Charles Feeny comments
“The forms of action we have buried, but they still rule us from their graves.”
Maitland, the Forms of Action at Common Law (1909).
In this case, the essential question was a simple one; in a claim for contribution between insurers, should the limitation period be six years or two years from the date of judgment or settlement? Viewed as a simple question, there would be a very simple answer. That is that there is no justification for a period of longer than two years where the claim for contribution would have been known about and could have been brought prior to the judgment or settlement and where the Defendant will in the vast preponderance of cases be legally represented and most likely a corporate or insurer Defendant. To permit a period of six years in such circumstances would be an excessive indulgence inconsistent with the reasonable objective of promoting expedition in the resolution of legal disputes.
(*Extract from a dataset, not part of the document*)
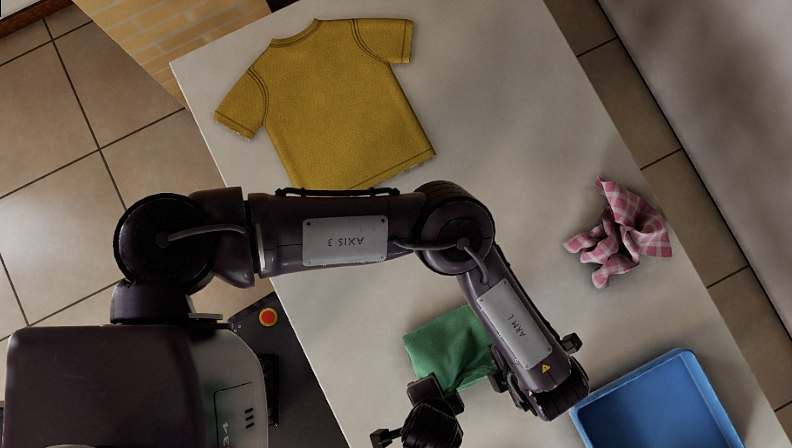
However, in answering this question, the Judge had to delve through much historical authority and in particular consider whether the claim for contribution was in debt or for damages, a distinction which is now almost entirely historic in the law. Whilst the Law Commission did decide that debt should not be brought under the Civil Liability (Contribution) Act 1978 because there was no justification for any judicial approach to apportionment of debt, there is no reason why such proceedings for contribution in debt should not equally have been subject to a two year limitation period.
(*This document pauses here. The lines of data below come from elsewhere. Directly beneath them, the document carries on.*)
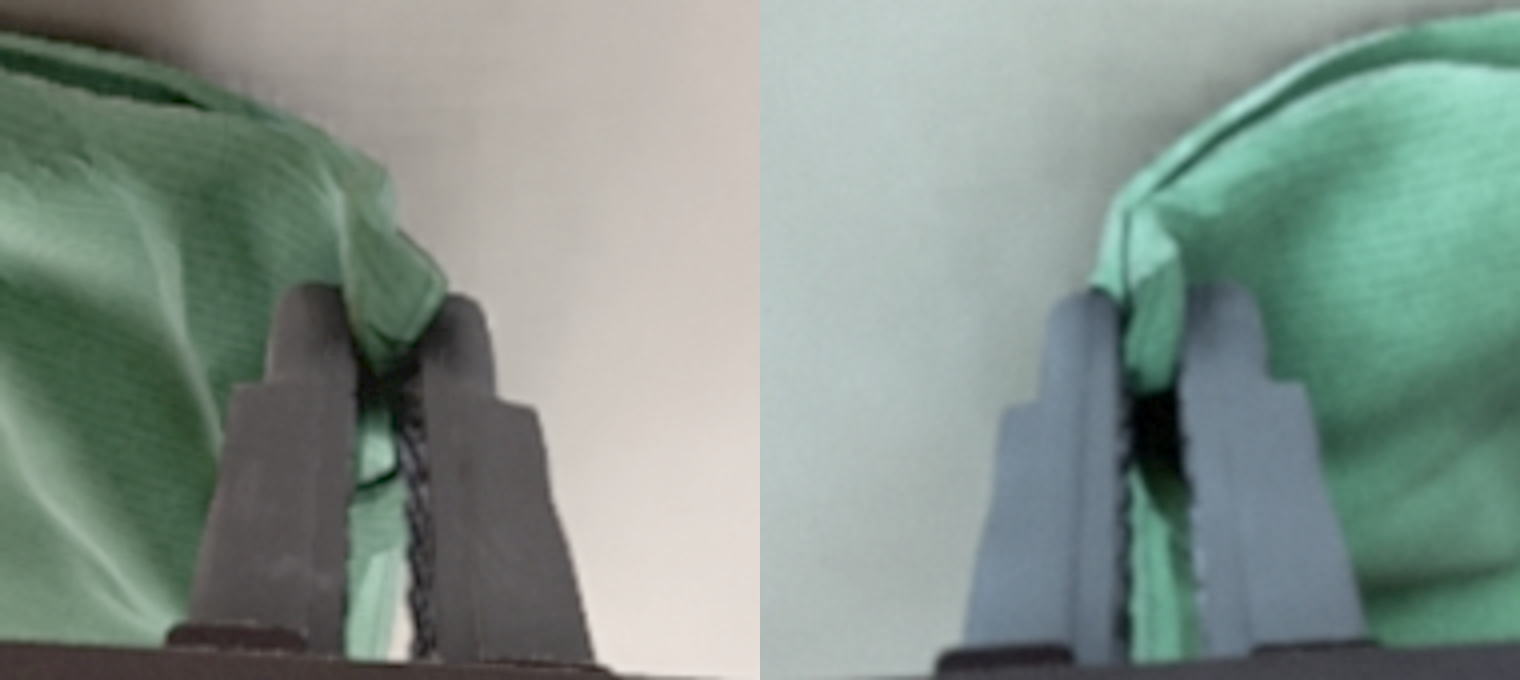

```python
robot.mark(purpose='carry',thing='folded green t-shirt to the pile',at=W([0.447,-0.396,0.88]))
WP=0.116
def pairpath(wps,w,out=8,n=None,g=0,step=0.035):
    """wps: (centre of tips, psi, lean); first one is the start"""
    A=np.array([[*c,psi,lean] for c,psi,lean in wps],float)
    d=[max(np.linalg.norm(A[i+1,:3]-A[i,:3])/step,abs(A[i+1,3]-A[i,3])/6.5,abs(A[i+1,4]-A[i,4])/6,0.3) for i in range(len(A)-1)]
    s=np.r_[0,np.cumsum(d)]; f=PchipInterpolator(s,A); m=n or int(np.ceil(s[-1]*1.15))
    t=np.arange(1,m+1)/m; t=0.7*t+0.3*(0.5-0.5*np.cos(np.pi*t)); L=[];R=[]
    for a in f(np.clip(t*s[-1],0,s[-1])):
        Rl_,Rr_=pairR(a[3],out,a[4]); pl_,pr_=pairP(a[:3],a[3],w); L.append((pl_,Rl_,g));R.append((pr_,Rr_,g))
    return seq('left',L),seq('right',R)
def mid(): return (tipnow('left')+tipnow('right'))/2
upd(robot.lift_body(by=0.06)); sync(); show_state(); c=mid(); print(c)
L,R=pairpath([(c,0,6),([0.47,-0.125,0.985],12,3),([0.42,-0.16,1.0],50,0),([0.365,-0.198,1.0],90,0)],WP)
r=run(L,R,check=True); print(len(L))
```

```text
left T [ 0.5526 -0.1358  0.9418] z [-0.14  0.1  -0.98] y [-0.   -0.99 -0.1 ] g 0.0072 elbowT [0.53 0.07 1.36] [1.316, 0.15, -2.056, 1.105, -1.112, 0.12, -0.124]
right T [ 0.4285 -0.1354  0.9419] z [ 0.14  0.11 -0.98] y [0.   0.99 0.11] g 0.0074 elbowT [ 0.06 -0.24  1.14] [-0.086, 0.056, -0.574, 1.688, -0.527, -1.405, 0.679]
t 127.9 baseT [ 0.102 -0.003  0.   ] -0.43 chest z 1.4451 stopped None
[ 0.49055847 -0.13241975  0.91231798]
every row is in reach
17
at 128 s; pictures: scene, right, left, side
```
The dangers of creating or protecting enclaves in the law were emphasised by Lord Rodger in Barker v Corus. Ironically, Lord Rodger had been one of the procreators of the best known example, the Fairchild enclave. Creating a special rule of causation to deal with the specific problem in mesothelioma claims inevitably created anomalies and tensions in analogous and related areas of the law. With hindsight, it might have been thought that the Court of Appeal’s approach, much derided at the time suggesting that the answer lay in statute, would have been the wiser course. Inevitably, further litigation followed from Fairchild and by the time of their decision in Sienkiewicz v Greif, the Supreme Court were in the words of one wry, if slightly unkind ,solicitor in danger of disappearing up their own enclave.
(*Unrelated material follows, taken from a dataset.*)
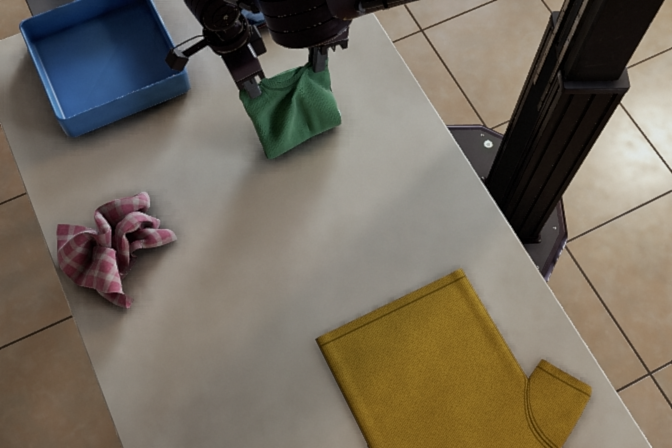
An enclave can be defined as “a place or group that is different in character from that which surrounds it.” In these circumstances, it is reasonable to consider that insurance law is something of an enclave. Again, rather than adopting simple and pragmatic solutions to issues arising in the current state of litigation, the courts have looked back into the history of insurance and sought to apply this in what has become an increasingly strained way. Whilst those steeped in insurance law no doubt have some great sentimental attachment to it and would not wish to see its more precious principles abandoned, the irony is that the ultimate outcome is very little different from that which would be achieved had a much more straightforward, indeed arguably simplistic, approach been taken. There is ultimately little difference between deciding what appears to be fair and reasonable in the current commercial context from relying upon the “broad principles of equity”. Similar comments could be made about litigation involving commercial contracts which centre upon detailed arguments about the construction of language which was probably not read by most of those involved in the formation of the contract and certainly not considered in the degree of detail which is thought appropriate for the purposes of resolving litigation. The digital world is creating a different commercial environment with an emphasis on speed and informality in business dealings. If the law is to be of value in this new commercial world, then the law itself will need to adapt and to offer the kind of swift and decisive problem solving which fits with the business practices of the litigants.